Vitellius— Let in the vulgar
To see the master sight of their dull lives:
Great Cæsar putting on his overcoat.
And then, my loved companions, we’ll away
To see the real Herod in the Play.
(The Shades pass out in a crowd. In the street Theocritus
is heard singing in a voice that gets fainter and fainter
with distance....)
“Put me somewhere ea-heast of Su-hez,
W’ere the best is loi-hoike the worst—
W’ere there hain’ no”—(and so forth).
Finis.
It is not enough to compose such appeals as may quicken the nation to a perception of her peculiar mission; it is necessary to paint for her guidance the abominations and weakness of foreign countries. The young writer may be trusted to know his duty instinctively in this matter, but should his moral perception be blunted, a sharper argument will soon remind him of what he owes to the Common Conscience of Christians. He that cannot write, and write with zeal, upon the Balkans, or upon Finland, or upon the Clerical trouble, or upon whatever lies before us to do for righteousness, is not worthy of a place in English letters: the public and his editor will very soon convince him of what he has lost by an unmanly reticence.
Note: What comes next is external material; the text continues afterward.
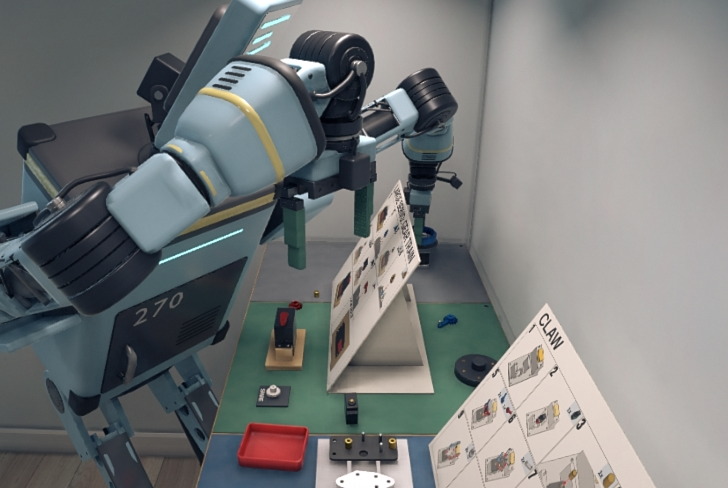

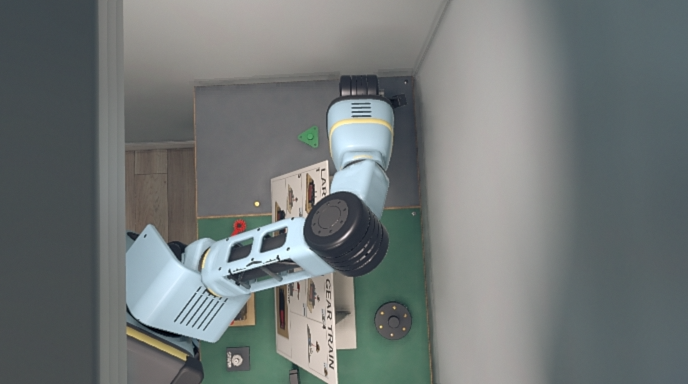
His comrades, who are content to deal with such matters as they arise, will not be paid at a higher rate: but they will be paid more often. They will not infrequently be paid from several sources; they will have many opportunities for judging those financial questions which are invariably mixed up with the great battle against the Ultramontane, the Cossack and the Turk. In Cairo, Frankfort, Pretoria, Mayfair, Shanghai, their latter days confirm Dr. Caliban’s profound conclusion: “Whosoever works for Humanity works, whether he know it or not, for himself as well.”[7]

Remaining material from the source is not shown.